Nicolas Sarkozy s'attaque de front à la réforme du collège et ironise sur François Hollande, le président "Moi je"

En meeting près de Lyon, le président de l'UMP a fustigé "l'arrogance, la prétention et le dogmatisme" du chef de l'Etat et de Manuel Valls.

Nicolas Sarkozy poursuit son offensive. Le président de l'UMP assistait à une réunion publique, près de Lyon, à Rillieux-la-Pape, ce jeudi soir. Devant quelque 2 500 personnes, l'ancien chef de l'Etat a longuement brocardé la très controversée réforme du collège soutenue par Najat Vallaud-Belkacem, fustigeant "ce dogmatisme, cette prétention, cette arrogance, ce mépris quand le Président et le Premier ministre publient un décret sur la scolarité de nos enfants sans le moindre débat. C’est méprisant pour tous ceux qui ne sont pas d’accord".
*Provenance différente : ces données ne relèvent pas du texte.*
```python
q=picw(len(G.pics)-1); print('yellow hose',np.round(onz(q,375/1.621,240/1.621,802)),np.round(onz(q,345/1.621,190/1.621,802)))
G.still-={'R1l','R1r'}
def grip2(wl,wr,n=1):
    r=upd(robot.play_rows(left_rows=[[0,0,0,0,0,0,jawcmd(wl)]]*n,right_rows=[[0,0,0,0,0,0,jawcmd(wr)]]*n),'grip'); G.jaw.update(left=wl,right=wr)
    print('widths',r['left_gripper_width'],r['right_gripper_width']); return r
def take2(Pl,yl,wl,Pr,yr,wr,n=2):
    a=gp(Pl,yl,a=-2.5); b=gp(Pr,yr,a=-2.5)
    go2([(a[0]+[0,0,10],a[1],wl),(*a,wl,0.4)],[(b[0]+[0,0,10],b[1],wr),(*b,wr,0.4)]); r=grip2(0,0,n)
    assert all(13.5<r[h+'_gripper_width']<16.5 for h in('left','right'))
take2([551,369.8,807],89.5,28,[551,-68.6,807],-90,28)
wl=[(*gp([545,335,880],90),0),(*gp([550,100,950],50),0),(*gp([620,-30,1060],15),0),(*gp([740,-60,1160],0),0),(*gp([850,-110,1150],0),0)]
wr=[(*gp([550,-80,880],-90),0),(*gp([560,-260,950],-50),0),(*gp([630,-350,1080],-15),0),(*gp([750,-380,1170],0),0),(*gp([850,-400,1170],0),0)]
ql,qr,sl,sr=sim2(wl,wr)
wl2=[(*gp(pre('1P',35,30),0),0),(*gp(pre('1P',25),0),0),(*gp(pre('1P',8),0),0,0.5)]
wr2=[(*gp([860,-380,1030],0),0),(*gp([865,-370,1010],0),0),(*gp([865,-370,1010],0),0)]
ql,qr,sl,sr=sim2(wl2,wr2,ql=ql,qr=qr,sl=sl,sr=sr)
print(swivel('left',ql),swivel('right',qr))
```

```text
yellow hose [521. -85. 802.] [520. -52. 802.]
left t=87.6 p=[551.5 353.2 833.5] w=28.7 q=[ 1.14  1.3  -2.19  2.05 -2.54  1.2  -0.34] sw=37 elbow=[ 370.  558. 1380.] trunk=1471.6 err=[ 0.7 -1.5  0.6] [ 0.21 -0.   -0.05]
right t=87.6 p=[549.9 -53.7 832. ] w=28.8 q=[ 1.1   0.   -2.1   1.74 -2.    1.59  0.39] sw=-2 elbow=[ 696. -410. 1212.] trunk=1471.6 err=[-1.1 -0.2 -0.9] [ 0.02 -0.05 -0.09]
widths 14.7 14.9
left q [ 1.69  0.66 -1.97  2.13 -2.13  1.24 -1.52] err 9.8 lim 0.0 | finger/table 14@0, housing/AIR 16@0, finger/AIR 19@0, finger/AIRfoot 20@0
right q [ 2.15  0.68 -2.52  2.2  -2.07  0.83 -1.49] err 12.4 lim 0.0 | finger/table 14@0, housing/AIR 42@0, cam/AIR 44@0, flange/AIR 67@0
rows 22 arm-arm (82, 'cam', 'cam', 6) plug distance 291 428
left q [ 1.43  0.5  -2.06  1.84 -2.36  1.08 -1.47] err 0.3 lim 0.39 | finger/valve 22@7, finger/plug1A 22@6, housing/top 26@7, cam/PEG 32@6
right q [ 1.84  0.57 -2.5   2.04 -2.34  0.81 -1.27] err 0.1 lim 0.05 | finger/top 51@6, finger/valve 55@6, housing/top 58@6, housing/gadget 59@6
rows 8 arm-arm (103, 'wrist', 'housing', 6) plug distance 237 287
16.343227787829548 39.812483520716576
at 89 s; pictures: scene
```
Le président de l'UMP a dénoncé la vision de justice scolaire du PS. "La vision des socialistes est simple", a-t-il estimé. "Si tous les TER arrivent en retard, alors il n'y a plus d'injustice." L'ancien chef de l'Etat est revenu sur la décision de supprimer les classes bilangues, jugeant que c'était "une honte au regard de l'histoire" et de l'amitié franco-allemande. "Quand on reçoit en patrimoine l'amitié franco-allemande  et que vous pensez qu'il faut attendre 2015 qu'un gouvernement décide de supprimer les classes bilangues, de supprimer l'apprentissage de l'allemand: c'est une honte au regard de l'histoire".

Sans jamais le nommer, le président de l'UMP a régulièrement ironisé sur François Hollande, surnommé le président "Moi je". Il a également défendu le changement de nom de l'UMP en "Les Républicains". A une semaine du vote des adhérents à ce sujet, il a estimé que les attaques du PS ne faisaient que renforcer sa détermination. Concernant l’extrême droite, il a réaffirmé qu'il "n’accepterai aucun accord avec Marine Le Pen, ni au niveau local, ni au niveau national".

Nicolas Sarkozy était accompagné de Laurent Wauquiez, vice-président de l'UMP et candidat pour les régionales dans le Rhône, et qu'il a qualifié de "sans doute l'un de nos espoirs les plus brillants".